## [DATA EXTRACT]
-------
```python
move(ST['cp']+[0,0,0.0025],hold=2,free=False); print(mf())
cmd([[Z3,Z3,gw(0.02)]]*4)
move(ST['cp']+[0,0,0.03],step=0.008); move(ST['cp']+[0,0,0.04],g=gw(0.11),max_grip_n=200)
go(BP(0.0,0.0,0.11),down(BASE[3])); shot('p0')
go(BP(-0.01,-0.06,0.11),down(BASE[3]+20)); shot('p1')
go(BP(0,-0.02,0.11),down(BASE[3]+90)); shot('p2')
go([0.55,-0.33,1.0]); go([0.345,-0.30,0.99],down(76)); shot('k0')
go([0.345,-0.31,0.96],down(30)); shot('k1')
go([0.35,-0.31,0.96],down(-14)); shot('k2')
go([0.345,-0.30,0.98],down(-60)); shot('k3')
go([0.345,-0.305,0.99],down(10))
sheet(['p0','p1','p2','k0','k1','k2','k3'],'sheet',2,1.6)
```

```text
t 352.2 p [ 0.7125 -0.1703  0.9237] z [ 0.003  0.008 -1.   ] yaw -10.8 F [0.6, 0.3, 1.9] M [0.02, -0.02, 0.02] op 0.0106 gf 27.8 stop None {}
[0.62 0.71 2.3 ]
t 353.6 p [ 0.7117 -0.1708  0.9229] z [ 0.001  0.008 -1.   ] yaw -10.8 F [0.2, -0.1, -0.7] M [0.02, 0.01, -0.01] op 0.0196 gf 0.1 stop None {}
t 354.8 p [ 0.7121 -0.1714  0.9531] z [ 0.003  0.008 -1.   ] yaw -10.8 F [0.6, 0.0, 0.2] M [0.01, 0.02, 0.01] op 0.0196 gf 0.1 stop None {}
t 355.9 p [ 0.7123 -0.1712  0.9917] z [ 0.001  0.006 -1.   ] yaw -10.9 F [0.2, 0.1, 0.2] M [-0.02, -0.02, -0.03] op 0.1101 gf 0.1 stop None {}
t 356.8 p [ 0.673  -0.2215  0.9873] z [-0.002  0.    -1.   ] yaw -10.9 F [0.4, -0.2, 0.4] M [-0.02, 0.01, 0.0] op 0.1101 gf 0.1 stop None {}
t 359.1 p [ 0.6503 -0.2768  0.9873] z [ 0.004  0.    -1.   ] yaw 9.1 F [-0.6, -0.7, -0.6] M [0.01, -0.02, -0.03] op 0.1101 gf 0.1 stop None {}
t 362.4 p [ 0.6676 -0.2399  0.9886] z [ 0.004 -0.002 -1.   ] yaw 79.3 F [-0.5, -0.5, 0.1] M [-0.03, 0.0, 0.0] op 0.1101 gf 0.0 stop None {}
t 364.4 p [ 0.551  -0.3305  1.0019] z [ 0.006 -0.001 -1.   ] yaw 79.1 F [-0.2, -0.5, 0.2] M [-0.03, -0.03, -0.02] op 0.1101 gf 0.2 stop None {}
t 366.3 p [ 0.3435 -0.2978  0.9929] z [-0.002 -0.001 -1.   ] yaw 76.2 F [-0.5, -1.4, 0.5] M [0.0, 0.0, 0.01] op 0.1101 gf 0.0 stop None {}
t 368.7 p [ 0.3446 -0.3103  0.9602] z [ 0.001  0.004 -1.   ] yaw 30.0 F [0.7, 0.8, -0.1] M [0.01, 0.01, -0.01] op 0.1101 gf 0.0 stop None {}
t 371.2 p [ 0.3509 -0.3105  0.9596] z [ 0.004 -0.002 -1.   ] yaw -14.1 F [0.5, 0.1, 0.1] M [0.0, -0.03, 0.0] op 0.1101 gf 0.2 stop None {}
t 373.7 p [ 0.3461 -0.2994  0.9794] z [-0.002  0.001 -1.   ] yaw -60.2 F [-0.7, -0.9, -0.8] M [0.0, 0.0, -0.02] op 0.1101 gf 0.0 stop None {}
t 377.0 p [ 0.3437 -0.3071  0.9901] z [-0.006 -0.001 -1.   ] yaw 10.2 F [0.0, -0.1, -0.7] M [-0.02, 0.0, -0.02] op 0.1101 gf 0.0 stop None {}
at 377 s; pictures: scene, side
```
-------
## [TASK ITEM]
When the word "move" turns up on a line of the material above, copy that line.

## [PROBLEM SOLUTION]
move(ST['cp']+[0,0,0.0025],hold=2,free=False); print(mf())
move(ST['cp']+[0,0,0.03],step=0.008); move(ST['cp']+[0,0,0.04],g=gw(0.11),max_grip_n=200)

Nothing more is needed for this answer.